Clare Boothe Luce liked to say that “a great man is one sentence.” 
Presidents, in particular. The most common “one sentence” for George W. 
Bush is: “He kept us safe.”
Not quite right. With Bush’s legacy being reassessed as his 
presidential library opens in Dallas, it’s important to note that he did
 not just keep us safe. He created the entire anti-terror infrastructure
 that continues to keep us safe.
That homage was paid, wordlessly, by Barack Obama, who vilified 
Bush’s anti-terror policies as a candidate, then continued them as 
president: indefinite detention, rendition, warrantless wiretaps, 
special forces and drone warfare, and, most notoriously, Guantanamo, 
which Obama so ostentatiously denounced — until he found it 
indispensable.
Quite a list. Which is why there was not one successful terror 
bombing on U.S. soil from 9/11 until last week. The Boston Marathon 
attack was an obvious security failure, but there is a difference 
between 3,000 dead and three. And on the other side of the ledger are 
the innumerable plots broken up since 9/11.
Moreover, Bush’s achievement was not just infrastructure. It was war.
 The Afghan campaign overthrew the Taliban, decimated al-Qaeda and 
expelled it from its haven.

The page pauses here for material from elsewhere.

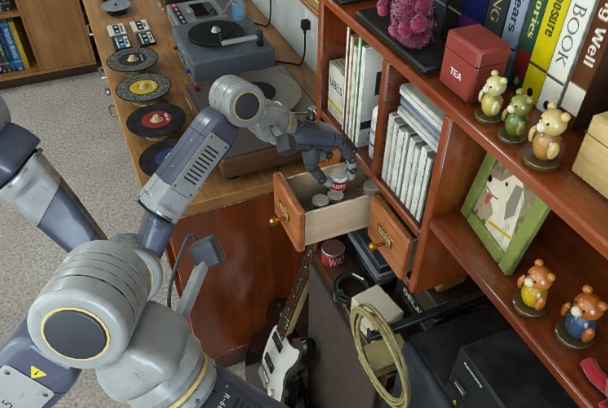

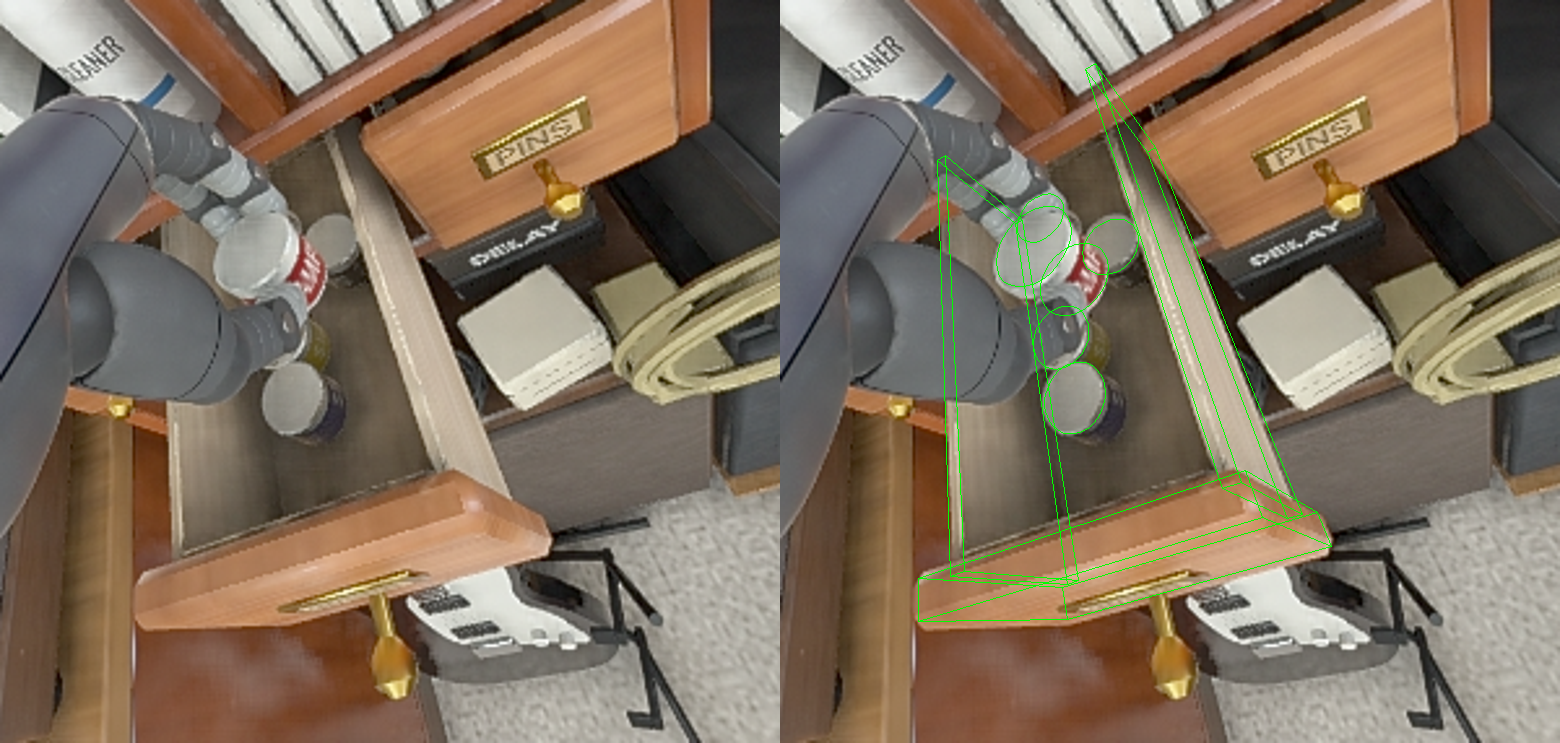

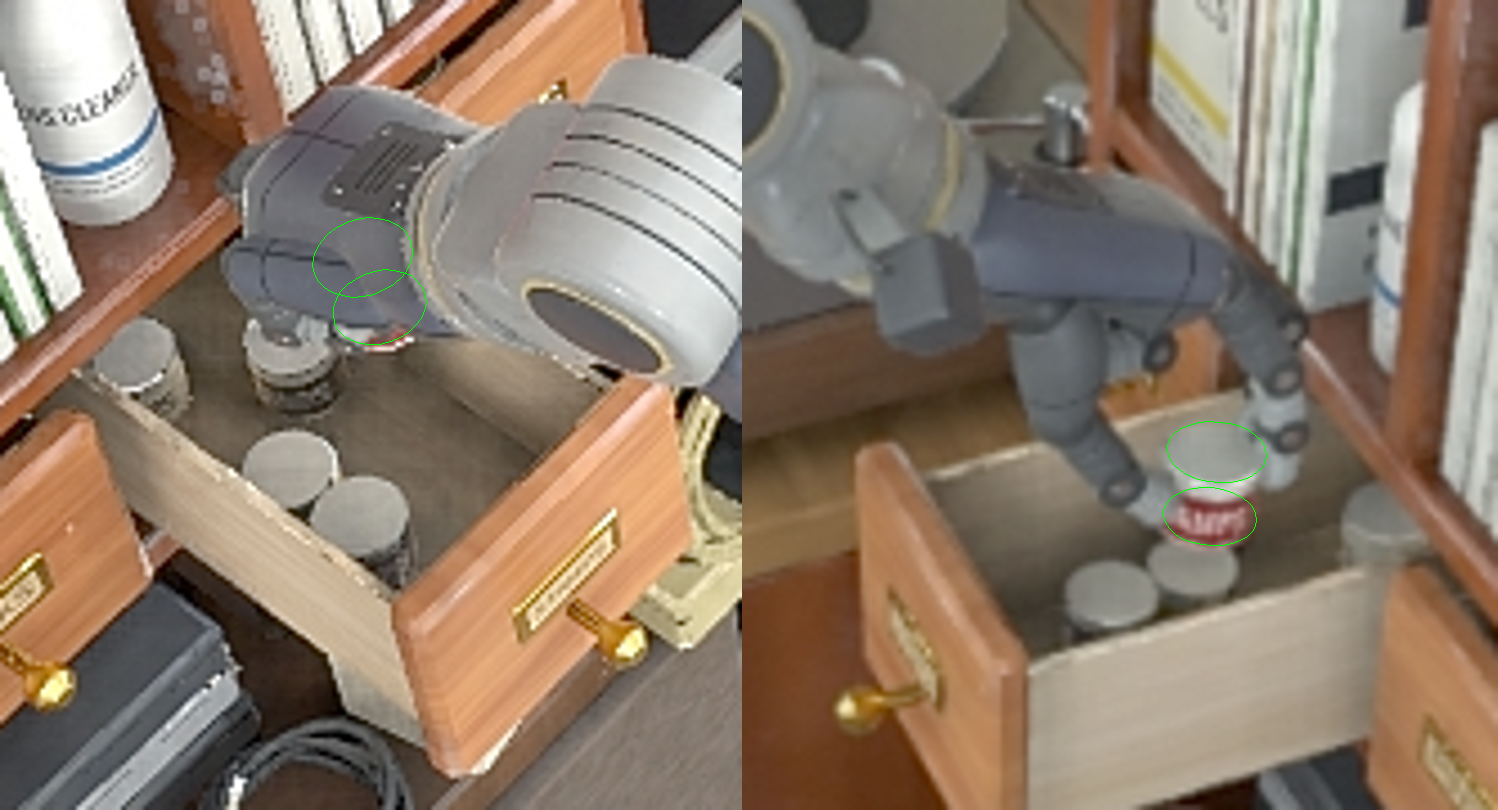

Yet that success is today derogated with the
 cheap and lazy catchphrase — “He got us into two wars” — intended to 
spread to Afghanistan the opprobrium associated with Iraq.
As if Afghanistan was some unilateral Bush adventure foisted on the 
American people. As if Obama himself did not call it a “war of 
necessity” and Joe Biden, the most just war since World War II.

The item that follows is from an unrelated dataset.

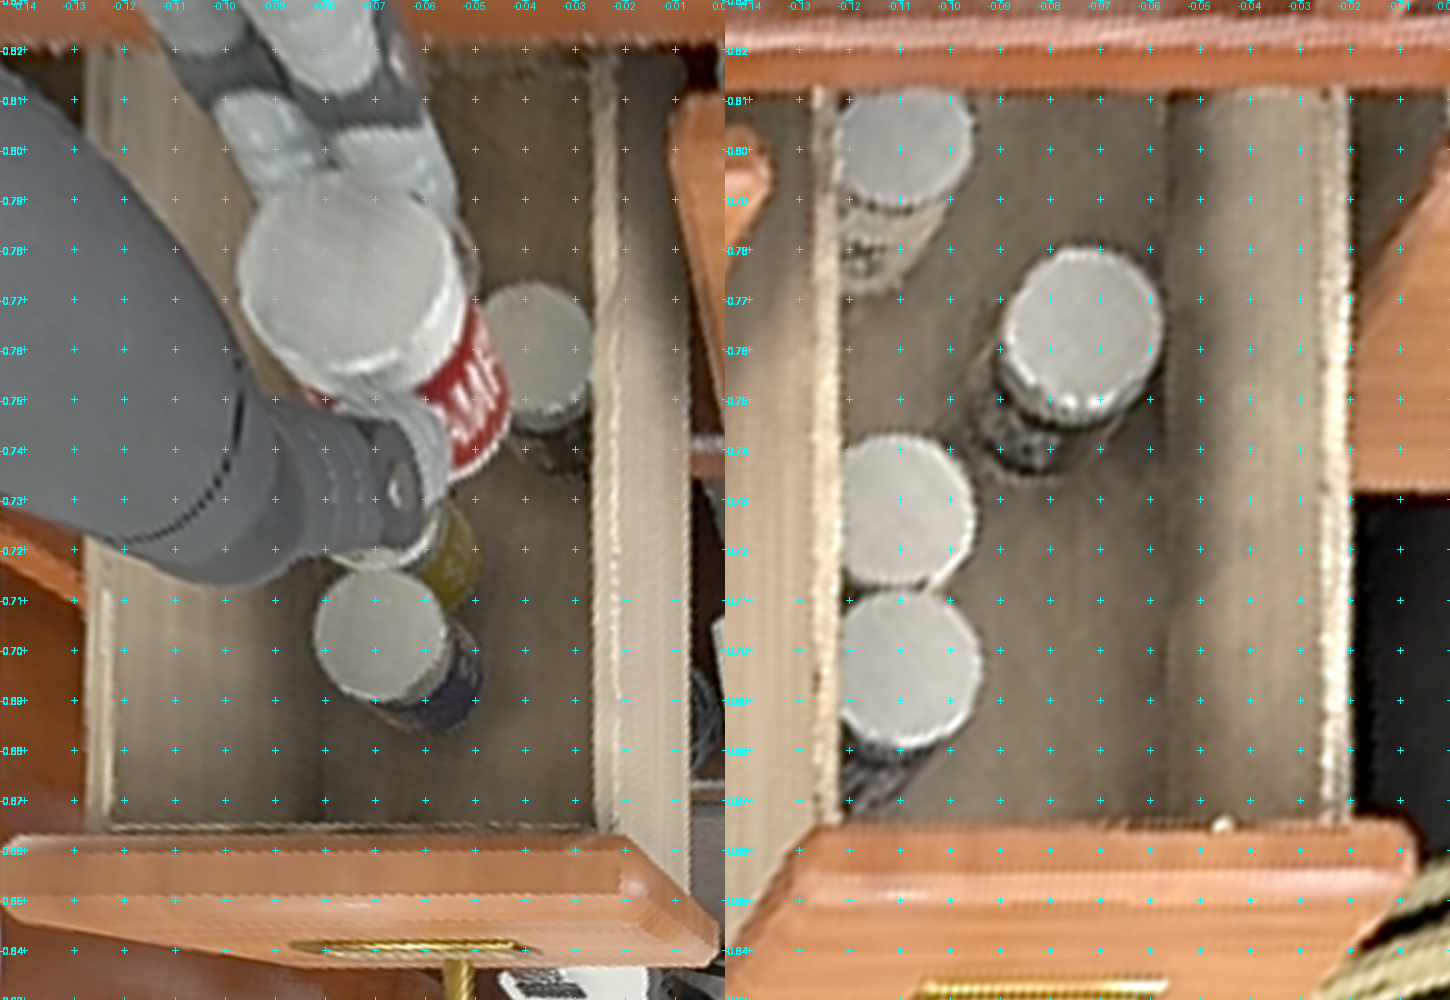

The dilemma in Afghanistan was what to do after the brilliant, 
nine-week victory. There was no good answer. Even with the benefit of 
seven years’ grinding experience under his predecessor, Obama got it 
wrong. His Afghan “surge” cost hundreds of American lives without having
 changed the country’s prospects.
It turned out to be a land too primitive to democratize, too 
fractured to unify. The final withdrawal will come after Obama’s own six
 years of futility.
Iraq was, of course, far more problematic. Critics conveniently 
forget that the invasion had broad support from the public and Congress,
 including from those who became the highest-ranking foreign-policy 
figures in the Obama administration — Hillary Clinton, John Kerry, Chuck
 Hagel and Biden.
And they forget the context — crumbling sanctions that would, in 
short order, have restored Saddam Hussein to full economic and regional 
power, well positioning him, post-sanctions, to again threaten his 
neighbors and restart his WMD program.
Was the war worth it? Inconclusive wars never yield a good answer. 
Was Korea worth it? It ended with a restoration of the status quo ante. 
Now 60 years later, we face nuclear threats from the same regime that 
was not defeated in a war that cost 10 times as many American lives as 
Iraq.
The Iraq War had three parts. The initial toppling of the regime was a
 remarkable success — like Afghanistan, rapid and with relatively few 
U.S. casualties.
The occupation was a disaster, rooted in the fundamental 
contradiction between means and ends, between the “light footprint” 
chosen by Gen. George Casey and the grand reformation attempted by Paul 
Bremer, who tried to change everything down to the coinage.
Finally, the surge, a courageous Bush decision taken against 
near-universal opposition, that produced the greatest U.S. military 
turnaround since the Inchon landing. And inflicted the single most 
significant defeat for al-Qaeda (save Afghanistan) — a humiliating rout 
at the hands of Iraqi Sunnis fighting side-by-side with the American 
infidel.
As with Lincoln, it took Bush years of agonizing bloody stalemate 
before he finally found his general and his strategy. Yet, for all the 
terrible cost, Bush bequeathed to Obama a strategically won war. Obama 
had one task: Conclude a status-of-forces agreement and thus secure Iraq
 as a major regional ally. He failed utterly. Iraq today is more 
fragile, sectarian and Iranian-influenced than it was when Bush left 
office — and than it had to be.
Like Bush, Harry Truman left office widely scorned, largely because 
of the inconclusive war he left behind. In time, however, Korea came to 
be seen as but one battle in a much larger Cold War that Truman was 
instrumental in winning. He established the institutional and policy 
infrastructure (CIA, NATO, the Truman Doctrine, etc.) that made possible
 ultimate victory almost a half-century later. I suspect history will 
similarly see Bush as the man who, by trial and error but also with 
prescience and principle, established the structures that will take us 
through another long twilight struggle and enable us to prevail.